Were there any three-character titles in the summer of 1998? Did some drive-in show a short-titled film with O or one of those art-house movies with ozone-friendly themes? If you find a shorter double feature, leave a comment here with a link to the proof. Start digging!

The story behind THE classic drive-in photo

Charlton Heston as Moses in The Ten Commandments, drive-in theater, Utah, 1958.

photo by J.R. Eyerman — Time & Life Pictures/Getty Images

Take a look at the 200-pixel photo thumbnail I’ve embedded here. Look familiar? That might be because it’s been used as a “generic” drive-in photo for several theater sites, including one in India, and I just spotted it in an otherwise well-researched book, Drive-in Theaters by Kerry Segrave. (I’ll post a book review in a few days.)

That photo was taken in 1958 at a drive-in in Salt Lake City by J.R. Eyerman and published in Life magazine. (The drive-in isn’t named. Based on the city lights, I’d say it was the Motor-Vu, but it could have been the Highland or the Park-Vu, all long dead by now.) You can see the full-sized photo and the story behind it at the Life web site.

Ben Cosgrove, editor of Life.com, writes “Despite how familiar and recognizably universal an experience it might be, however, it turns out that it’s remarkably difficult to really capture in a single, still photograph what it feels like to go to the moving pictures.” Amen to that! In fact, the more I look at that photo, the more I wonder whether it was doctored or partially staged.

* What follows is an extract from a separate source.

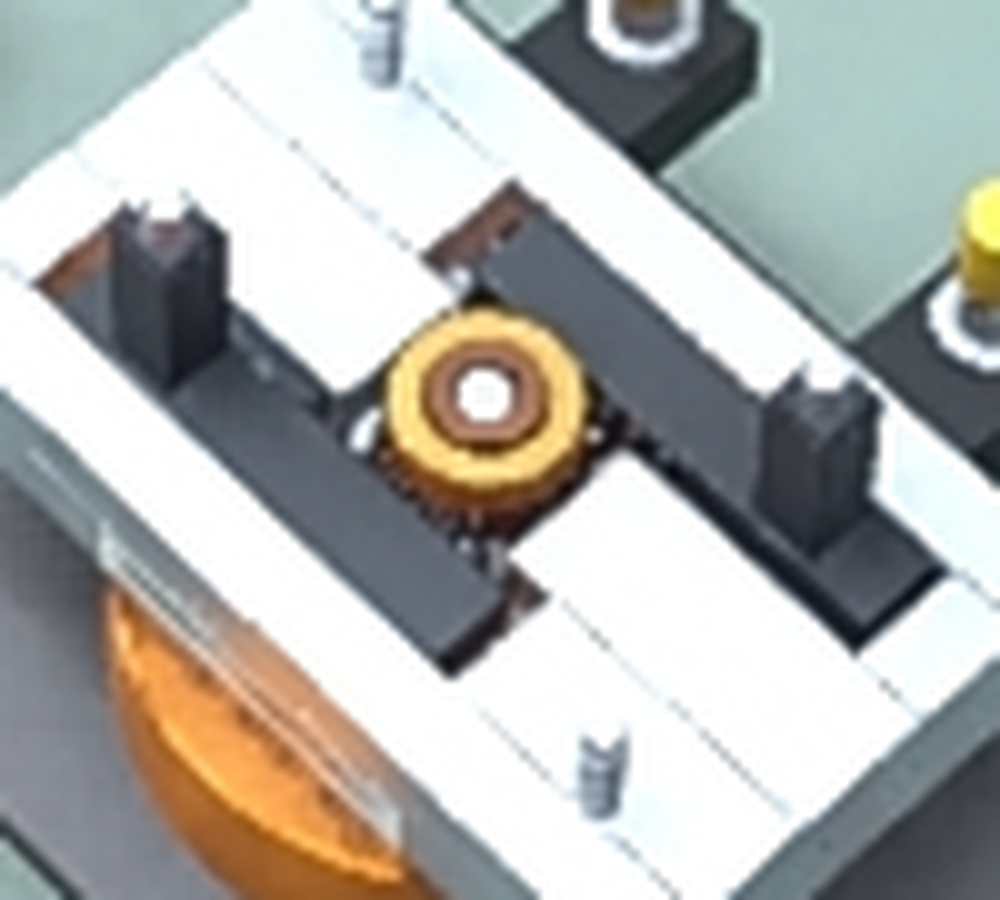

I’ve got no problem with the magnificent mountainous sunset, reflected by rows of hardtops. That right there is a superb photo, probably taken from the projection booth. But look at the ambient twilight. It’s hard to imagine a projectionist even starting a feature with that much light in the sky, but we’re supposed to believe that The Ten Commandments had been running long enough to have reached Charlton Heston’s Red Sea scene?

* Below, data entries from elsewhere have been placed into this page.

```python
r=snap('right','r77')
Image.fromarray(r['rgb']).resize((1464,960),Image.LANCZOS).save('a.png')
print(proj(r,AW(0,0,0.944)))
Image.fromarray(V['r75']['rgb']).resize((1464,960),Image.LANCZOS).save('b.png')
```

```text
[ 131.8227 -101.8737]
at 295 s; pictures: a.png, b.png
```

It’s easier for me to believe that the photo was doctored or staged. Eyerman could have started with that photo of the cars pointed at a blank screen, waiting for the movie to start. Then he could have superimposed that frame from the film, resulting in “Charlton Heston as Moses, arms outstretched, looming over what appears to be, if one looks at it just right, a congregation of rapt, immobile automobiles at prayer,” as Cosgrove elegantly describes it. The low-tech alternative would be to stage it by projecting just that frame, even as a slide, well before the film was shown to the audience, then taking the photo. Although it wasn’t so easy to do in 1958, superimposing wins my uninformed vote.

Got a better idea? Know more about this than I do? (That’s not difficult.) Leave a comment and tell us more.

Update: The Salt Lake Tribune just mentioned this photo in a sidebar for a drive-in story. According to the note, Eyerman showed the Brigitte Bardot film And God Created Woman to an invited audience of college students. “For the photo that was actually published, Everman (sic) swapped Heston’s image for Bardot’s.” See, I was right this time!